TikTok Photos es la apuesta nueva de la red social El Androide libre

Las plataformas registran cada clic, desplazamiento, lo que se comparte, incluso, el tiempo que los usuarios pasan antes de saltar a una nueva publicación. Recopilan datos contextuales como la hora del día, la ubicación, el idioma y las aplicaciones conectadas. Así, cuando detectan que un tipo de contenido gusta o interesa, ofrecen más de esa temática.

El objetivo no es que el contenido sea educativo, interesante o beneficioso para la salud, sino que le genere curiosidad y le retenga. Así, el contenido emocional, como la indignación, la belleza, el humor, la controversia y el miedo, tienden a tener mejor rendimiento que los mensajes serenos.

Qué medidas están aplicando

El debate y las críticas por esta dinámica llevan tiempo sobre la mesa. Como respuesta, las diferentes empresas han desarrollado ciertas funciones para proteger al usuario como la moderación del contenido, eliminando publicaciones que promueven la violencia, las autolesiones o trastornos como la anorexia.

Sin embargo, este trabajo de limpieza ha sido criticado por ser insuficiente, acusando a las redes de tener un papel clave en la polarización de la sociedad o en problemas para la salud. Incluso, Meta ha reducido el número de moderadores que gestionan sus plataformas y ha anunciado que recurrirá a la IA para esta labor.

Las empresas no tienen toda la carga, el propio usuario cuenta con algunas funciones para intentar controlar lo que ve en las redes. Así, Instagram permite marcar aquello que no se quiere volver a ver o no resulta interesante. Por su parte, TikTok cuenta desde hace años con funciones para controlar el tiempo que se dedica a su scroll.

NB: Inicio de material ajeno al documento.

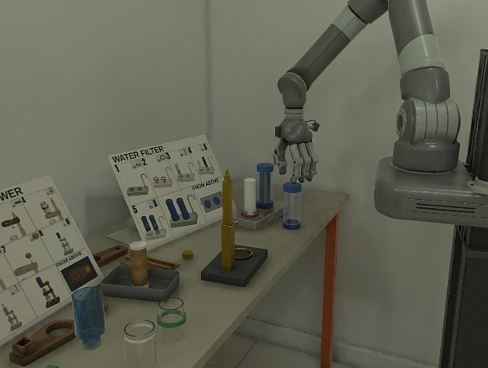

“Algo que estaría bien comentar y publicitar es que existen controles parentales que limitan el acceso a ciertos contenidos y el tiempo de uso, que permiten revisarlo, estudiarlo y hablarlo con los niños”, recuerda Antonio Ortiz, más partidario de educar que de prohibir por completo el acceso de los jóvenes a las tecnologías.

Qué medidas piden los países

Todas las medidas aplicadas parecen no ser suficientes para frenar el incremento de una corriente que pide soluciones más drásticas y que empiezan a liderar las autoridades de diferentes países. Explica Ortiz que se perciben dos vertientes diferentes.

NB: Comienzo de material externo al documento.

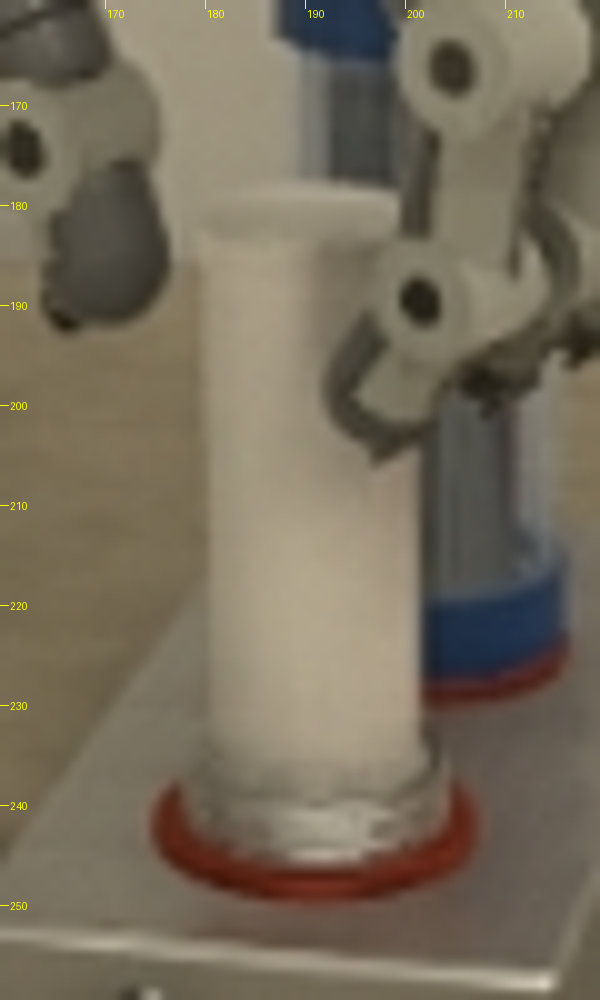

La primera es el uso de sistemas de verificación de edad, la que ya se está aplicando en Australia, Reino Unido o Dinamarca con diferentes resultados. España, junto a la Unión Europea, también se ha sumado a esta opción, como anunció el presidente, Pedro Sánchez en febrero. "Creo que es con los que están más cómodas porque pierden a los quinceañeros y catorceañeros pero no son el grueso de su público y ya los cogerán”, asegura el entrevistado.

Adolescentes usando un teléfono móvil.

Adolescentes usando un teléfono móvil. Europa Press

Al otro lado, estaría la propuesta que, según este experto, "está un poco presente dentro de esta parte judicial de EEUU que dice que ni siquiera eso es suficiente". En vez de limitar su uso, piden forzar cambios en los diseños de estas aplicaciones, lo que preocuparía más a las empresas, "porque es el propio diseño con el que han conseguido mayor retención de usuario, mayor fidelización, mayor tiempo de uso y todo eso correlaciona con los ingresos".

La pregunta está ahora en si una posible oleada de sentencias como la conocida esta semana forzará a las plataformas a aplicar restricciones que hasta ahora han eludido o si el resultado será similar al recorrido por las tabacaleras y veremos avisos de sus peligros antes de acceder al contenido de las mismas.